Nunca dejes de sonreír…
«Katia, nunca dejes de sonreír ni siquiera cuando estés triste, porque nunca sabes quién se puede enamorar de tu sonrisa». Alguien me recalcó esas palabras alguna vez y con la cabeza baja me quedé quieta, sin decir ninguna palabra, fue el tiempo en que despedí personas de mi vida, de esas que se van porque tienen que irse, de esas que entre promesas dichas y no cumplidas te embarga aún un momento la tristeza, pero luego tomas valor a las palabras y sonríes, asombrosamente sonríes no para esperar que alguien se enamore, simplemente para sentir que la tristeza nunca puede abarcar mas allá de lo debido en nuestra propia vida.
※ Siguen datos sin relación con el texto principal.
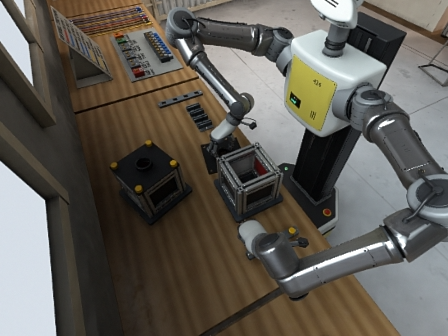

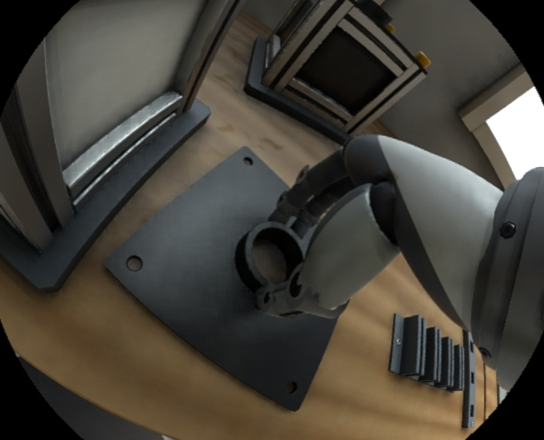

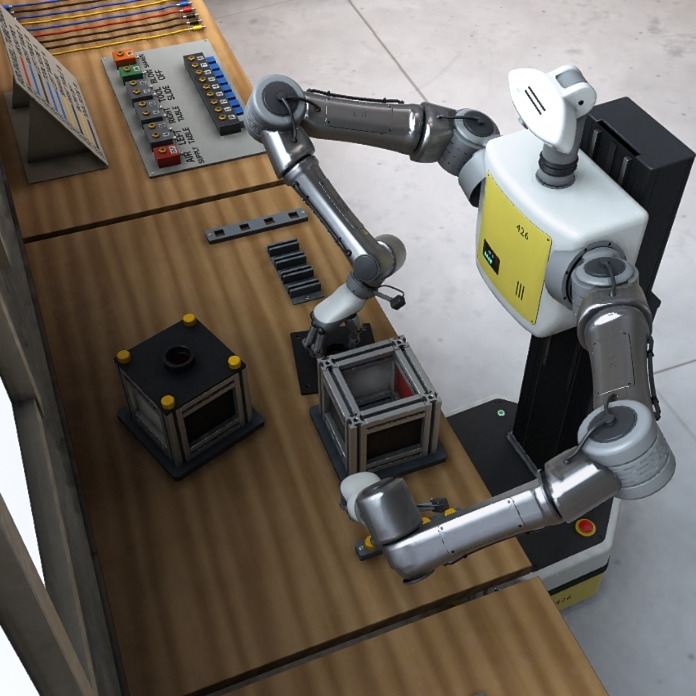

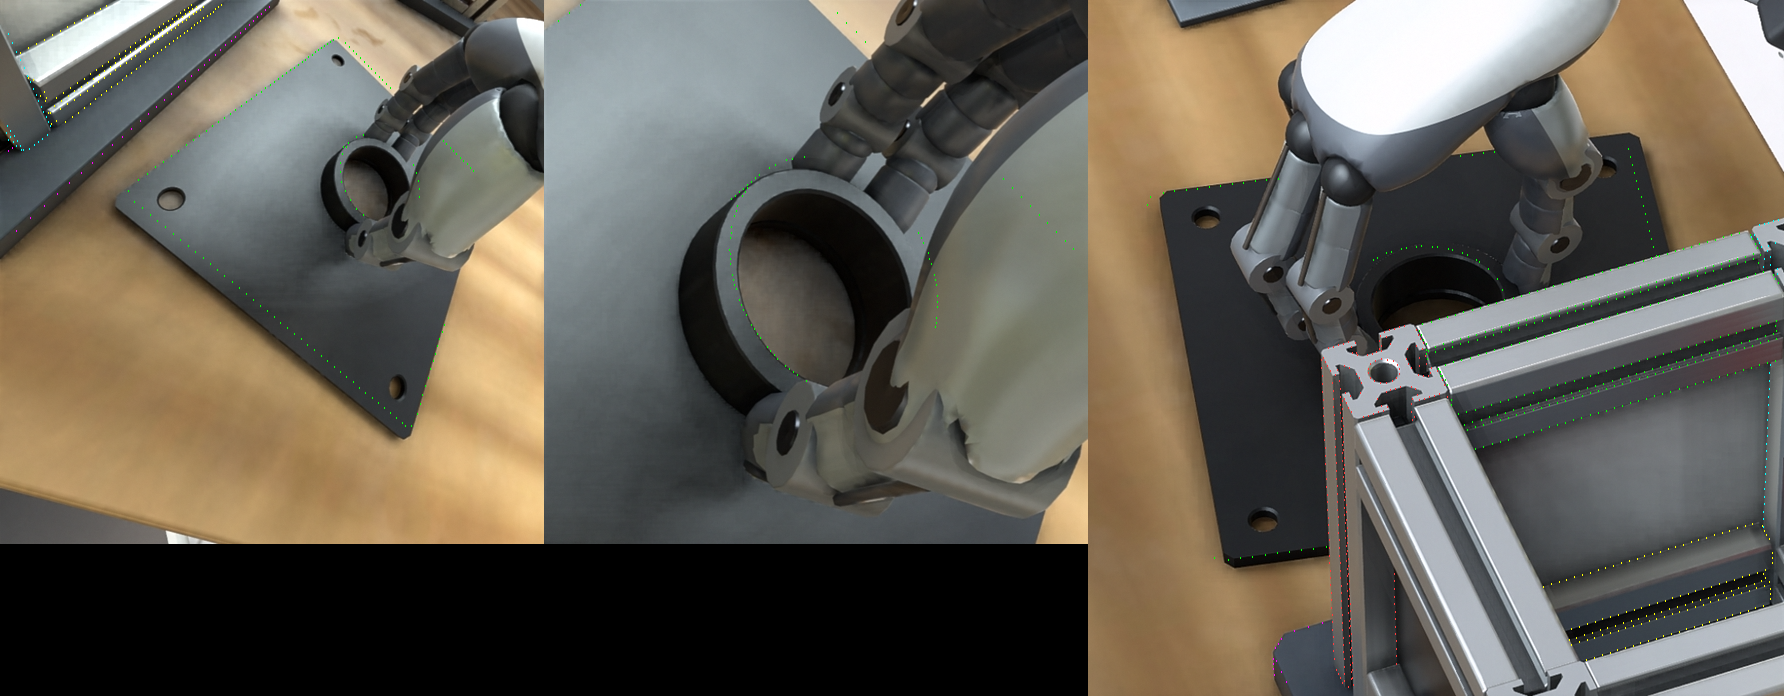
En pláticas vespertinas le pregunté a mi padre: ¿por qué suceden esas cosas?, él en tono serio, de esos que tienen los señores de antes, me dijo: «ten por seguro que si yo supiera por qué la tristeza en ocasiones nos visita, trataría entonces de encontrarla allá a lo lejos y la persuadiría a que no visite a alguno de ustedes, entonces te evitaría momentos tristes y trataría de darte momentos alegres»; por un momento el silencio se hizo presente y luego sonreímos, diciendo mi padre, “pero como no puedo y de esos momentos viene la fortaleza solamente puedo decirte que nunca dejes de sonreír”.
Siguiendo con la charla observé detenidamente a mis hijos y entendí entonces que un padre no nace sabiendo ser padre, sin embargo cada quien lo aprende a su manera y aprende que los hijos el día de mañana serán o el firme retrato de su juventud o la templanza de su vejez; que un padre pagaría lo que tiene en la bolsa y hasta se endeudaría de ser preciso, por que su sangre nunca padezca esos por menores, daría entonces años de su propia vida, por más sonrisas de esas francas y sinceras que tenemos aún en tiempos diferentes y que aun sabiendo todo esto, siempre estará ahí para sus hijos.
Aprendió a ser mi amigo, de esos que te regañan y quieren tomar el papel de padre, pero luego de analizar las situaciones regresaba entonces al papel de amigo y lo más importante: confió en mí. De manera muy peculiar me mostró cada una de las ciudades que me faltan por conocer, logrando sentirme identificadas con cada una de ellas, y se apoyó en mí en el ocaso de sus días, entendió que para vivir la vida debía aprender que las condiciones cambian y entre ellas, ya no era mi padre, sino que se convertiría en hijo de su propia hija y cuando lo cuidé me dijo que nunca dejara de sonreír aun cuando estuviera triste, porque no sabía quién podía enamorase de mi sonrisa.